I am hoping for some advice but not sure that I've posted in the correct place. Basically have two dcs who have time with their father every other weekend and one evening a week. I also have a one year old with my fiance. He is threatening to leave me and go for 50 50 access. every other week for a whole week. I'm really not in agreement with that for a couple if reasons, firstly his age, the relationship he has with his siblings and I'm not entirely convinced that its right for them to separated in that way. Do any of you know what the courts are arrangments like this . sorry for any errors as phone is playing up.
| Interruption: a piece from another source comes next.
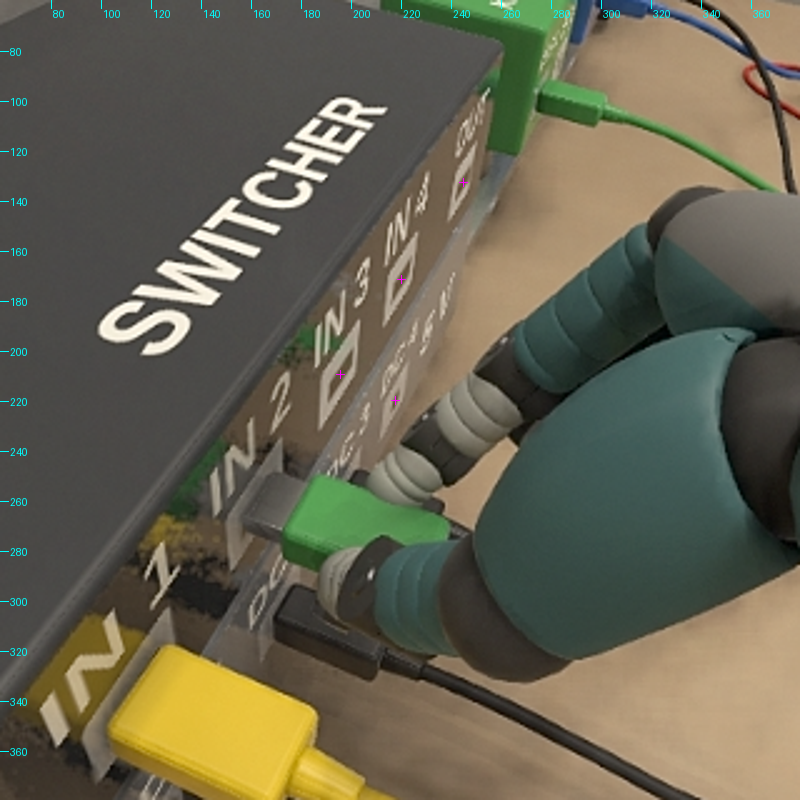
If you disagree with arrangements, then you need to put in writing to him what alternative you would consider. Check the cafcass website and apply the welfare checklist to your point of view before writing it out and ask someone at your local CAB to check it as they have no emotional investment in your situation. If he still won't bend from his plan, then before any court application could be made, you would both be referred to mediation where you sit in a room with a trained mediator and try to find a middle ground. If either of you is applying for legal aid then mediation is mandatory. There has been big changes recently as to what sort of case qualifies for legal aid and you'd be best to get up to date advise with a free half hour consultation with a family law solicitor. Shared access isn't as unusual as it was, but depends a lot on how sustainable it is, distance between parents, eventual school and in your case sibling contact. Always remember that its your childs right to contact with his father, not his fathers right to demand something which may be unworkable long term (court orders last a long time!) so agreement as parents is very much pushed for by the court system. Hopefully theres a way for you to work this out as court is messy and horrible and ultimately you don't want to end up with a court order which has to be abided by whether its liked or not. Try and sit down yourself and work out if you could move slightly from the every other weekend position to perhaps him having part of the week instead. 50/50 also doesn't actually mean a strict split of 50% of the childs time and many exes threaten this without considering the implications.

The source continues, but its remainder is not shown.